II. M. C… A… a demandé au tribunal administratif de Cergy-Pontoise d’annuler l’arrêté du 18 janvier 2024 par lequel le préfet du Val-d’Oise a refusé de lui délivrer un titre de séjour, lui a fait obligation de quitter le territoire français dans un délai de trente jours et a fixé le pays à destination duquel il pourra être éloigné.
Par un jugement nos 2407851, 2407854 du 5 juin 2025, le tribunal administratif de Cergy-Pontoise a rejeté leurs demandes.
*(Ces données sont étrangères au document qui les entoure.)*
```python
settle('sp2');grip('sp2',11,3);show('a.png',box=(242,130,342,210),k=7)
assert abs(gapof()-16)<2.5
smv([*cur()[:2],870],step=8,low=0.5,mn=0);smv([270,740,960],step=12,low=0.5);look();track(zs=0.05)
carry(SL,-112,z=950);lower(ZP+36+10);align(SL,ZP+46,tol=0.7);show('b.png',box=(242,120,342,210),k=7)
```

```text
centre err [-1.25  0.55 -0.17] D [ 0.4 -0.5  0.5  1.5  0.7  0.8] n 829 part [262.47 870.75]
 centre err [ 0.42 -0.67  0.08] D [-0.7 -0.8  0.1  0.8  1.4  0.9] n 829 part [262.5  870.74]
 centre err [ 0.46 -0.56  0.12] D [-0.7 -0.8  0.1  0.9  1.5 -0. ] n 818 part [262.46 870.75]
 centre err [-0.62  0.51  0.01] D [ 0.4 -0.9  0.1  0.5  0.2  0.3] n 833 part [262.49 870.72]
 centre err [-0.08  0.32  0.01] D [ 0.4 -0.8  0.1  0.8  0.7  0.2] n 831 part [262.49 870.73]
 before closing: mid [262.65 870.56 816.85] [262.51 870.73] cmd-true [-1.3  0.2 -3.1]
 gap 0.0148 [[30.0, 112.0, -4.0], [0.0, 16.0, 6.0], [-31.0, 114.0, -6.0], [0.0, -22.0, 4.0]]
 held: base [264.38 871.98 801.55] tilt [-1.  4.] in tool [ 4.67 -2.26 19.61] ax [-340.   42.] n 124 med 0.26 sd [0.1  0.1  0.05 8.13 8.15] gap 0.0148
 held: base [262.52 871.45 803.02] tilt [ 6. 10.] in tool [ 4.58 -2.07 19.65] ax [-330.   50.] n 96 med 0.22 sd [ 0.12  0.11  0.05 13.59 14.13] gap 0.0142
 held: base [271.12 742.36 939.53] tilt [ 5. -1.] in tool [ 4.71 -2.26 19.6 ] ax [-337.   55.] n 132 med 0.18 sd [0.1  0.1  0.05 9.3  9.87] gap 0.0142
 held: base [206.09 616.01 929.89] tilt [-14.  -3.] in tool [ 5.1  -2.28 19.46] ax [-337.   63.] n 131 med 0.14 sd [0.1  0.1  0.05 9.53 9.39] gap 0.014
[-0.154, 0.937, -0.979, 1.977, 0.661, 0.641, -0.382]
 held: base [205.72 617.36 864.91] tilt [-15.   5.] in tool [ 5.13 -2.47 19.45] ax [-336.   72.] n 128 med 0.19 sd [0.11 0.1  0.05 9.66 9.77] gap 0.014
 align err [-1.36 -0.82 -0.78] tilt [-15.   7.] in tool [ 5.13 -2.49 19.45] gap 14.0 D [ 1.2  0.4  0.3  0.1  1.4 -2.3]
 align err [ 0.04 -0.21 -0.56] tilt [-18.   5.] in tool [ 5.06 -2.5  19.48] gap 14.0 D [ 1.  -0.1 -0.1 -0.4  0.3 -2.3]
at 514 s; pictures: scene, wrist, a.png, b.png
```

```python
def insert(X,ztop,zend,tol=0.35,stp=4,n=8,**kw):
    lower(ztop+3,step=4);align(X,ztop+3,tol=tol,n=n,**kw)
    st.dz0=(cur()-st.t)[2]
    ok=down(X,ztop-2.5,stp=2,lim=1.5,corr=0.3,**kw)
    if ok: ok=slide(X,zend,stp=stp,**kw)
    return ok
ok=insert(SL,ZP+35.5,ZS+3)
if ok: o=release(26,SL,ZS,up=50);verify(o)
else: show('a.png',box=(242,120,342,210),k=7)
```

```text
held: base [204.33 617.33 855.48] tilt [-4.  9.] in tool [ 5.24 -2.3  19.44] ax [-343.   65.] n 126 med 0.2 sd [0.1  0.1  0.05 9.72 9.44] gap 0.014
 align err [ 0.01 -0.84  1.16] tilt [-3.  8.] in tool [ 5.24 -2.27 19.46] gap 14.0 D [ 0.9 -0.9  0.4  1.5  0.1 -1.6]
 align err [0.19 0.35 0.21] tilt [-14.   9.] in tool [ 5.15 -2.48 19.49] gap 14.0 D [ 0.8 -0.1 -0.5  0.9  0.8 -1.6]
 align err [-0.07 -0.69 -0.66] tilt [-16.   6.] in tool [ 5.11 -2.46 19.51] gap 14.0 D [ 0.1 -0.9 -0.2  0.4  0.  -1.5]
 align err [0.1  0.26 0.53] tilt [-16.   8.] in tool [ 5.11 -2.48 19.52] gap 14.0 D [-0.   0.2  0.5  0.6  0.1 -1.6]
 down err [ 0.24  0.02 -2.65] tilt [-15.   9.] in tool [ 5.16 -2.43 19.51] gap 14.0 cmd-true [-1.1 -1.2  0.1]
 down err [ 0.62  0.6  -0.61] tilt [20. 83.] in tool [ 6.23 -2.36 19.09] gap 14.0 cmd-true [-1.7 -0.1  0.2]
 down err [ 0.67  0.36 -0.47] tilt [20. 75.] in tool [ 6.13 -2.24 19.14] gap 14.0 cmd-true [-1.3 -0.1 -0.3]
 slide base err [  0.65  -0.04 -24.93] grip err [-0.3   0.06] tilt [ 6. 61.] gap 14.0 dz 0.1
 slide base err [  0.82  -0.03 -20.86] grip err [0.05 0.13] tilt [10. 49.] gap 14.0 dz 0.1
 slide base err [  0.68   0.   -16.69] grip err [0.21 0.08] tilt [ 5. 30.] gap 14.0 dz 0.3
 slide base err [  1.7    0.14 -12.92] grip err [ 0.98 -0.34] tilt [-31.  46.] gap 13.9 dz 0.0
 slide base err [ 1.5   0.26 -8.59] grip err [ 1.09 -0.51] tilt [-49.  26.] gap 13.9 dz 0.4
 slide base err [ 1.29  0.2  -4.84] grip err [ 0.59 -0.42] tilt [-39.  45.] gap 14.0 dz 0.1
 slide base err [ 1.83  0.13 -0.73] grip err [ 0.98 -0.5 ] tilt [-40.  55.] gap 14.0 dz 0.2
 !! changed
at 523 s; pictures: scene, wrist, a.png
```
Procédures devant la cour :
I. Par une requête, enregistrée le 7 juillet 2025, sous le n° 25VE02097, Mme D… A…, représentée par Me Bulajic, demande à la cour :
1°) d’annuler ce jugement ;
2°) d’annuler l’arrêté la concernant ;
3°) d’enjoindre au préfet du Val d’Oise de lui délivrer un titre de séjour, dans un délai d’un mois à compter de la notification de la décision à intervenir, ou, à titre subsidiaire, de réexaminer sa situation, et de lui délivrer, dans cette attente, une autorisation provisoire de séjour ;
4°) de mettre à la charge de l’État la somme de 1500 euros au titre de l’article L. 761-1 du code de justice administrative.
Elle soutient que :
- l’arrêté contesté ne prend pas en compte l’intérêt supérieur de ses enfants mineurs en méconnaissance des stipulations de l’article 3-1 de la convention internationale relative aux droits de l’enfant ;
- il porte une atteinte excessive à sa vie privée et familiale en méconnaissance des stipulations de l’article 8 de la convention européenne de sauvegarde des droits de l’homme et des libertés fondamentales ;
- il méconnaît les dispositions de l’article L. 423-23 du code de l’entrée et du séjour des étrangers et du droit d’asile ;
- il est entaché d’une erreur manifeste d’appréciation de ses conséquences sur sa situation personnelle.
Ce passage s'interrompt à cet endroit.